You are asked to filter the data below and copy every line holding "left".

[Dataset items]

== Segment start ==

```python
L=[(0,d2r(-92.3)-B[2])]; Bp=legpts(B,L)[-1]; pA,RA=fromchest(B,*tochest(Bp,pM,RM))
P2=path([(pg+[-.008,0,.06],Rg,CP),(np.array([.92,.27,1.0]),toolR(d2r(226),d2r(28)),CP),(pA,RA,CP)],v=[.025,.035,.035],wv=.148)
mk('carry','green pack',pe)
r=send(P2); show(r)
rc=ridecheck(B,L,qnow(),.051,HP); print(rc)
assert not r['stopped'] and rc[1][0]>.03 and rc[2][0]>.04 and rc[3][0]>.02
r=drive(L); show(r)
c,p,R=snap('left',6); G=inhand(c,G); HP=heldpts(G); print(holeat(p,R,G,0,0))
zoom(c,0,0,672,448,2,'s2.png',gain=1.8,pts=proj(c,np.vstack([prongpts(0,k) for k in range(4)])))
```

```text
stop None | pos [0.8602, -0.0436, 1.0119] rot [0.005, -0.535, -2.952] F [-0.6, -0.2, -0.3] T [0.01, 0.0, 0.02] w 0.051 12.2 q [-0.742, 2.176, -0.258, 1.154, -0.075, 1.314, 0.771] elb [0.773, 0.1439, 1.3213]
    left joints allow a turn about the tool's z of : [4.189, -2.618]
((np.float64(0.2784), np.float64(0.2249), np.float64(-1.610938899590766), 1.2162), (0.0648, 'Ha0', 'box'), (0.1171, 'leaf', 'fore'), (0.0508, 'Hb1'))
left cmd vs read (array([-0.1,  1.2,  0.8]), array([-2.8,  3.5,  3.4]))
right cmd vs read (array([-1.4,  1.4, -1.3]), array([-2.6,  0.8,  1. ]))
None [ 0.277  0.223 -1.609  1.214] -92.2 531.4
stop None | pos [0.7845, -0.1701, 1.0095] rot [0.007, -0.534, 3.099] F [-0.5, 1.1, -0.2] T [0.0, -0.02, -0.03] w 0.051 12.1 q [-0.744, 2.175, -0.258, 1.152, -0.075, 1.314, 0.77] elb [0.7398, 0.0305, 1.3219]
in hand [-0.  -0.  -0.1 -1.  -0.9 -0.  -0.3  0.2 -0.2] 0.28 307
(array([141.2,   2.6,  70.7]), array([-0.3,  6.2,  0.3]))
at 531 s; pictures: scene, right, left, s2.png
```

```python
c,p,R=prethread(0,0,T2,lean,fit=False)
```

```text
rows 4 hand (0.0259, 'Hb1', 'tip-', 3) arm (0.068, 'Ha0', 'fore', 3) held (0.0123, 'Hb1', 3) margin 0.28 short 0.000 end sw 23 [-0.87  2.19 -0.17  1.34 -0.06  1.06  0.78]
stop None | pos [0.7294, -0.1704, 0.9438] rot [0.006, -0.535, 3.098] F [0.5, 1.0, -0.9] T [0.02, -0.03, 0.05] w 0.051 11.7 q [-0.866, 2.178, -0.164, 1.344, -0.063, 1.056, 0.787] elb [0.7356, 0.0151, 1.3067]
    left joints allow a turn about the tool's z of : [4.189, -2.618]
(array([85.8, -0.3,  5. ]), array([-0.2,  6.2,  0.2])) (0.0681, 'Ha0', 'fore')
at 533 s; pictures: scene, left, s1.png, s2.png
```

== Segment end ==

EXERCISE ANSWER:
c,p,R=snap('left',6); G=inhand(c,G); HP=heldpts(G); print(holeat(p,R,G,0,0))
    left joints allow a turn about the tool's z of : [4.189, -2.618]
left cmd vs read (array([-0.1,  1.2,  0.8]), array([-2.8,  3.5,  3.4]))
at 531 s; pictures: scene, right, left, s2.png
    left joints allow a turn about the tool's z of : [4.189, -2.618]
at 533 s; pictures: scene, left, s1.png, s2.png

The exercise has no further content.